Physical, intrapersonal, interpersonal, linguistic, mathematical, musical, and visual
Physical/kinesthetic: think best while moving. Intrapersonal: shy, introverted, focus best independently. Interpersonal: social, group-oriented, cooperative. Linguistic: language-loving, always with a book, enjoy speeches. Mathematical: thrive in logic, follow rules, understand patterns. Musical: feel musically, link music to mathematics in time. Visual: doodlers, artists, understand through pictures and colour. A child’s style might be one of these or a mix of two or more.
Identifying the child’s style
These are the general learning styles; home-schooling parents need to identify which style or styles best fit their particular child. A child’s learning style might be one of these styles or a mix of two or more. The mixing is common; many children show preferences across multiple styles, and the combinations vary.
By identifying the learning style or styles that best suit a child, parents possess the information that allows them to proactively find the methodologies to help the child on the path of successful learning. The identification is not a one-time event; the parent watches how the child engages with different kinds of material, what they enjoy, what they avoid, what they remember, what they struggle with. Over time, a pattern emerges.
Often, children struggle in the conventional classroom, and the teacher is unable to identify the reasons because they have many children to teach.

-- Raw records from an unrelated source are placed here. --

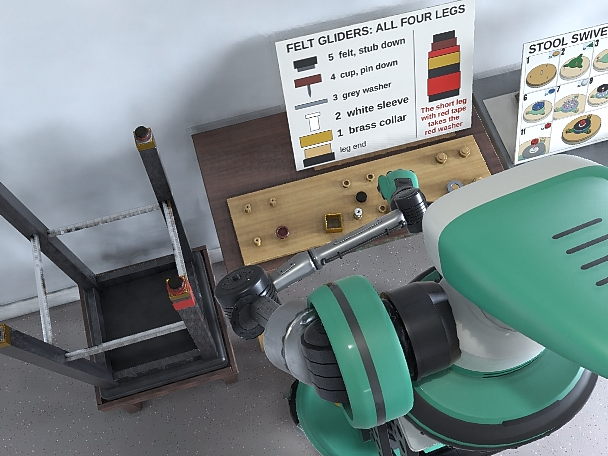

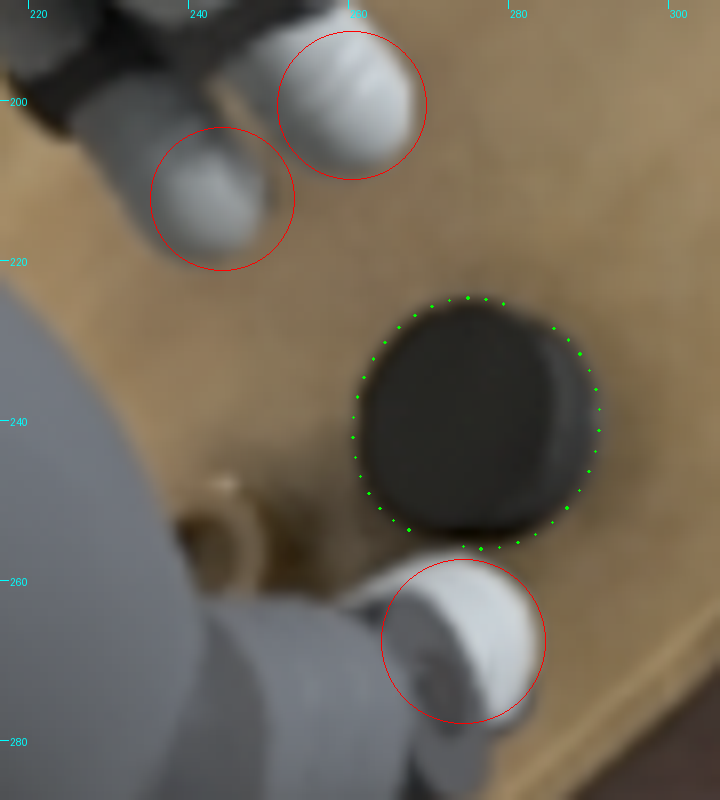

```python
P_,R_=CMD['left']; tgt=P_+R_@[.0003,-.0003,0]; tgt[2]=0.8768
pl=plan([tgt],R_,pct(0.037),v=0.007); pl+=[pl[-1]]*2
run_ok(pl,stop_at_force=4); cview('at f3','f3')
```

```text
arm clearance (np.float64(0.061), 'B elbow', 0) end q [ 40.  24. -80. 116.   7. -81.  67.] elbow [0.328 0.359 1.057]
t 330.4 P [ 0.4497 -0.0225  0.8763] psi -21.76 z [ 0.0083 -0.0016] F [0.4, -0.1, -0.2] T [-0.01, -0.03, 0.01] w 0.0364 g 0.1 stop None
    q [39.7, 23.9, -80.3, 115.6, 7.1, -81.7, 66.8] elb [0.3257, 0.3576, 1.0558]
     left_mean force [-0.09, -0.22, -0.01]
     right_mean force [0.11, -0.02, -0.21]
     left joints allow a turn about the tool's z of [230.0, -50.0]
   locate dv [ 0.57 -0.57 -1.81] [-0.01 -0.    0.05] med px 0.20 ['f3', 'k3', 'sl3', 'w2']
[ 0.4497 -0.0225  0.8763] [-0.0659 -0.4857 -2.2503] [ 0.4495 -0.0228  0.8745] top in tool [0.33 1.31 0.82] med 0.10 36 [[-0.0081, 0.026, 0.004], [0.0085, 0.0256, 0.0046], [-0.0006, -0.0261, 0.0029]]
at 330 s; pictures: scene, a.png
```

A teacher with thirty students cannot give each one the individual attention needed to identify a learning-style mismatch. The struggle gets diagnosed as a problem with the child (insufficient effort, learning disability, behavioural issue) when it may actually be a problem with the teaching mode not matching the child’s style.
By undertaking their child’s education themselves, parents are in a better position to identify the learning style and find activities, or a combination of activities, that may work well with that child’s individual style. The parent has more time with the child, more chances to observe, more flexibility to try different methods. The identification work that a conventional school cannot do, a home-schooling parent often can.
Home-schooling parents need to be able to understand what method of learning best fits the needs of their child: whether they learn by writing down facts, by drawing images, by talking about scenarios, by physical activity, or by some combination. The practical understanding is what enables the matched teaching that the learning-style philosophy calls for.
Through ongoing observation of how the child engages with different kinds of material, what they enjoy, what they avoid, what they remember
The identification is not a one-time event; the parent watches over time, and a pattern emerges. A child’s style might be one of the seven or a mix of two or more. A conventional teacher with thirty students cannot do the individual observation needed; a home-schooling parent has more time, more chances to observe, and more flexibility to try different methods. The practical understanding (does this child learn by writing, drawing, talking, or doing?) is what enables the matched teaching.